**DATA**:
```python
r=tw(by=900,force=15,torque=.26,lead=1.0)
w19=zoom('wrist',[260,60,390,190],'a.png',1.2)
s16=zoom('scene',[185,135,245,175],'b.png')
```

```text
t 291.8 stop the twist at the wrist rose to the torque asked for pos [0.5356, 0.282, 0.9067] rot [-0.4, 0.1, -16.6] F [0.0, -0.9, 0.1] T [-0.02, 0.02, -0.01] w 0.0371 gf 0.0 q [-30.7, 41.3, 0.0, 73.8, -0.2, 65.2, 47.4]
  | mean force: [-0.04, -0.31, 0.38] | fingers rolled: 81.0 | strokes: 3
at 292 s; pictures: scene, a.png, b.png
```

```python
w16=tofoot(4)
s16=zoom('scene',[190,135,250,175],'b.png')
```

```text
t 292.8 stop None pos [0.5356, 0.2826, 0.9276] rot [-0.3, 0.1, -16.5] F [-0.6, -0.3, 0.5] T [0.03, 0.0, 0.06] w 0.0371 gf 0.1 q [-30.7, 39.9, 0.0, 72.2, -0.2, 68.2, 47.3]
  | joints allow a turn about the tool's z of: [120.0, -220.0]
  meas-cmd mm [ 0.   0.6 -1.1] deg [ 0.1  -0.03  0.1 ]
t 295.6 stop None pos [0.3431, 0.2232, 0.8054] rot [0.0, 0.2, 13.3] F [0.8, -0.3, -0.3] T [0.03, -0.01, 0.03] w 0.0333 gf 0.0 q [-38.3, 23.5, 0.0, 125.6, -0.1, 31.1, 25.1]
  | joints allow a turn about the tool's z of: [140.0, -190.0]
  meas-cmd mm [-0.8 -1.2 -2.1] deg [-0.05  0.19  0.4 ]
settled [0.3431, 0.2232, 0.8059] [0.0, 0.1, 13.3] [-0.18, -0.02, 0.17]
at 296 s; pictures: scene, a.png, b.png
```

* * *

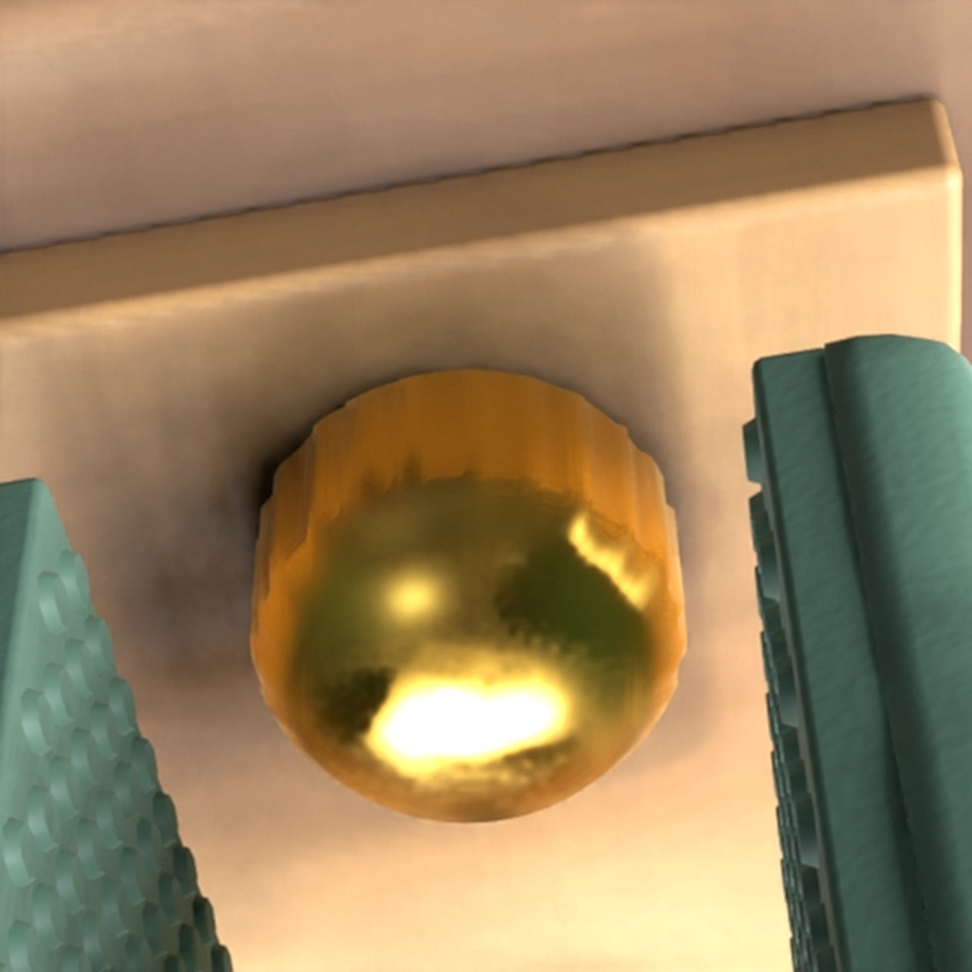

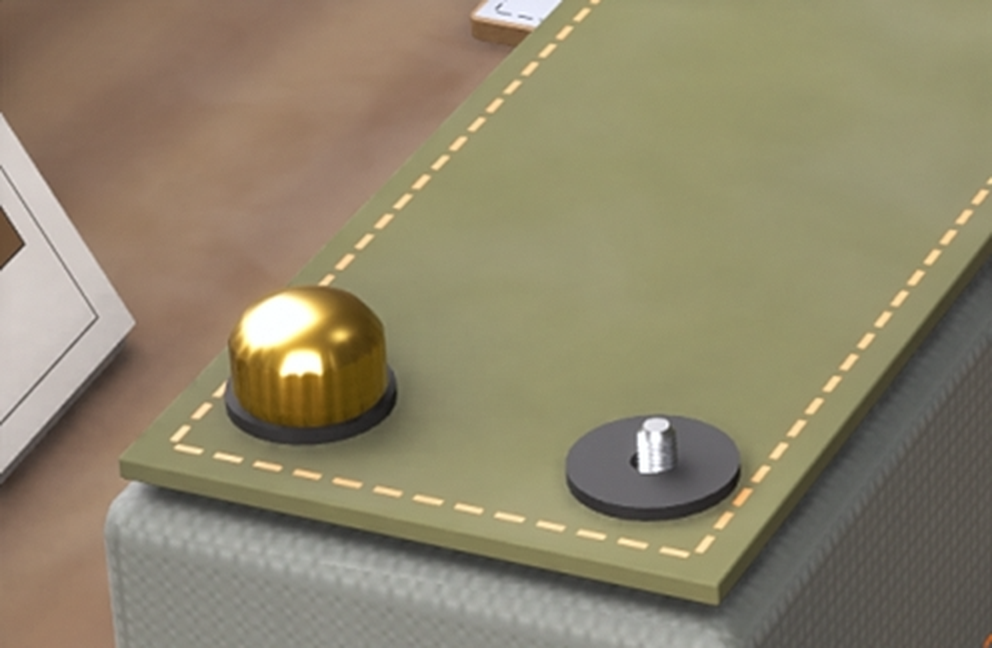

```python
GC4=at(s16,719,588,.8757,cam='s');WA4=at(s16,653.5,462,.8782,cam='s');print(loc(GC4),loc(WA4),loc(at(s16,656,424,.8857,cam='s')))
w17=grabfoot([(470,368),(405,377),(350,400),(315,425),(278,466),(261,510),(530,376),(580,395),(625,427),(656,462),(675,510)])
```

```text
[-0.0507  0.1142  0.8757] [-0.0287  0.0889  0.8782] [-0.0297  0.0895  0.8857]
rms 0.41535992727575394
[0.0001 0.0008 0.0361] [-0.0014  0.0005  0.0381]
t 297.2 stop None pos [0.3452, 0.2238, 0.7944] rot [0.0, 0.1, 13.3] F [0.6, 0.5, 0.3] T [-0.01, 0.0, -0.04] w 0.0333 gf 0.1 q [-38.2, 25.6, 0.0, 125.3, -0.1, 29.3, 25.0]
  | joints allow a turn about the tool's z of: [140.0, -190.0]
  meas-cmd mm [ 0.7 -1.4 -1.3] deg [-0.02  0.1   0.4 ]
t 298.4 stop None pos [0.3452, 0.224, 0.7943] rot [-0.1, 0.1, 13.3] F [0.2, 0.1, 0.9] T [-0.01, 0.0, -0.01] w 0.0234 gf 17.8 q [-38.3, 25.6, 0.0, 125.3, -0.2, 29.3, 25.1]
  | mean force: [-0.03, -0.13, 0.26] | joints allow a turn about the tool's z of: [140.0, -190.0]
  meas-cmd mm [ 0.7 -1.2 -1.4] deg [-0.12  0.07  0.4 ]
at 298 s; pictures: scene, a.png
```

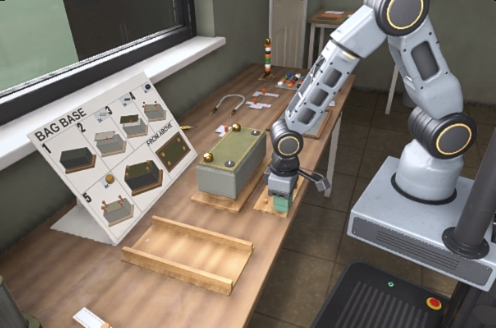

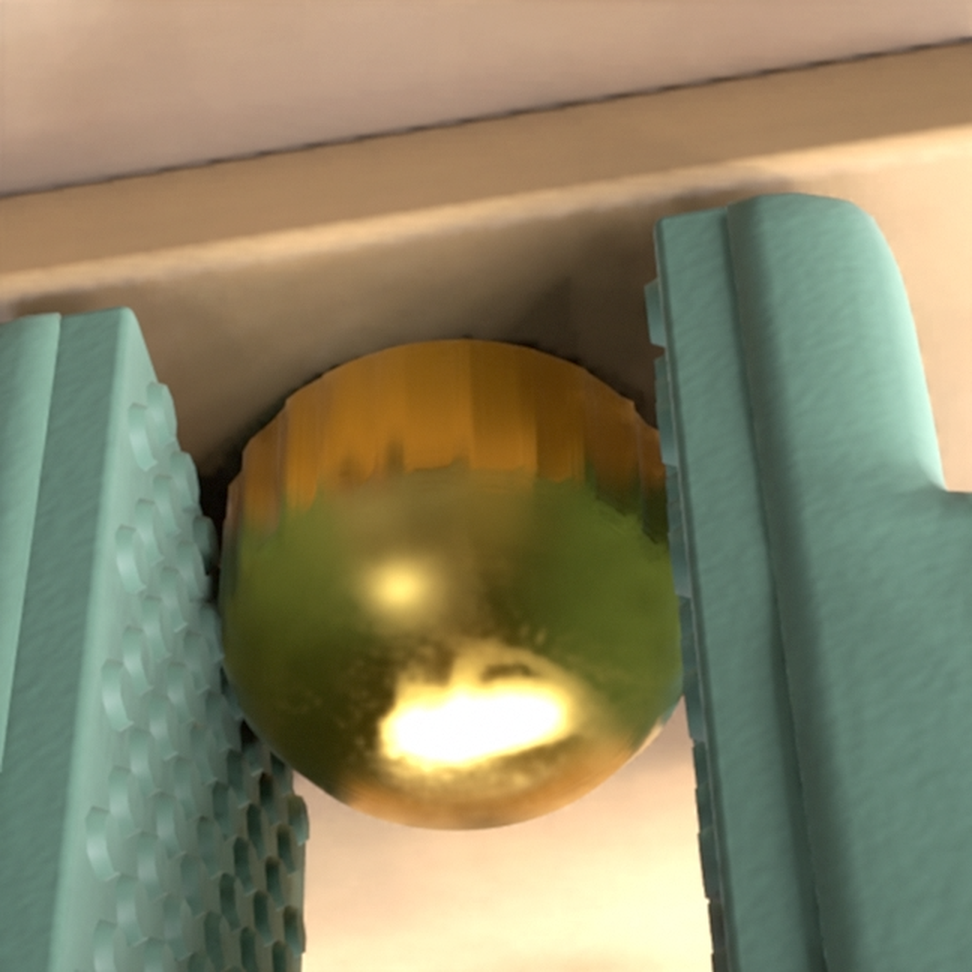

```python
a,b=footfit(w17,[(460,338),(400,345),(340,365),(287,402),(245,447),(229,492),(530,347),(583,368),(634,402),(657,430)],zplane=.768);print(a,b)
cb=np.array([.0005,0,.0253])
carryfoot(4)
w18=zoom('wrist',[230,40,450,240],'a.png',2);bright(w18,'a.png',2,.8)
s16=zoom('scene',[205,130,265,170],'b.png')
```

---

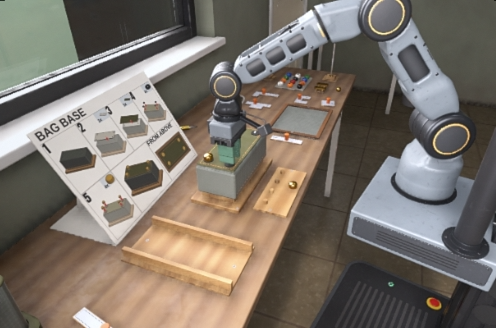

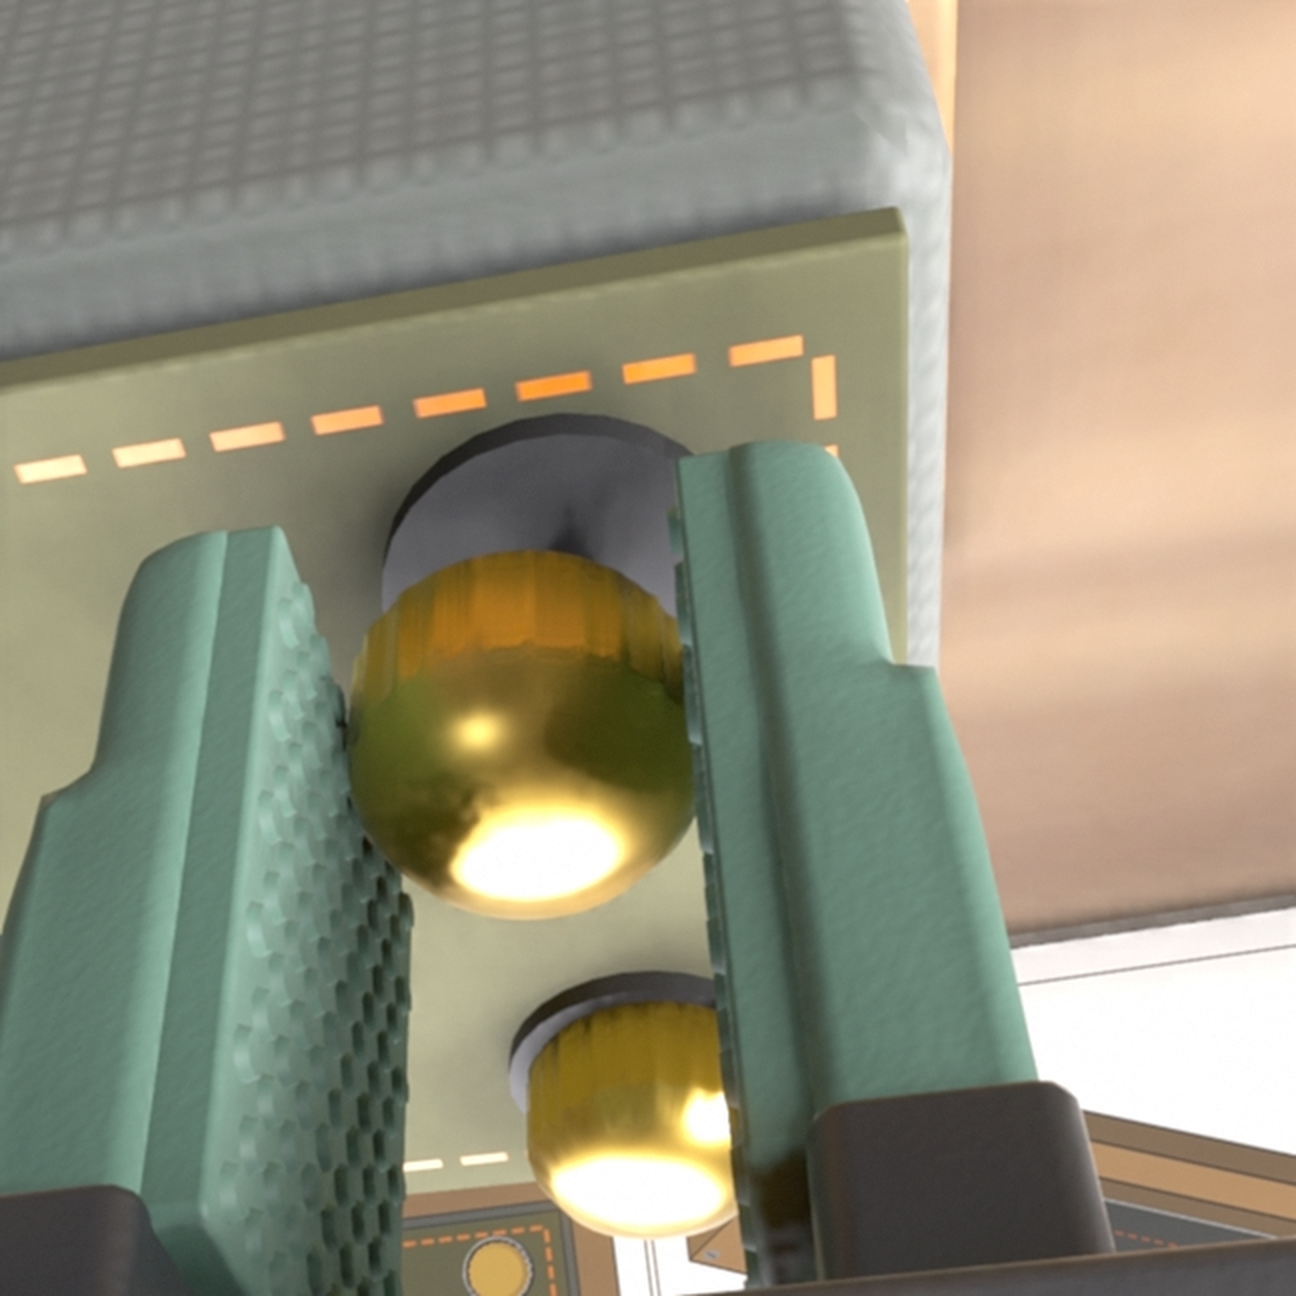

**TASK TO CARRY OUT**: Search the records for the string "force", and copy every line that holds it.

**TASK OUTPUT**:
r=tw(by=900,force=15,torque=.26,lead=1.0)
  | mean force: [-0.04, -0.31, 0.38] | fingers rolled: 81.0 | strokes: 3
  | mean force: [-0.03, -0.13, 0.26] | joints allow a turn about the tool's z of: [140.0, -190.0]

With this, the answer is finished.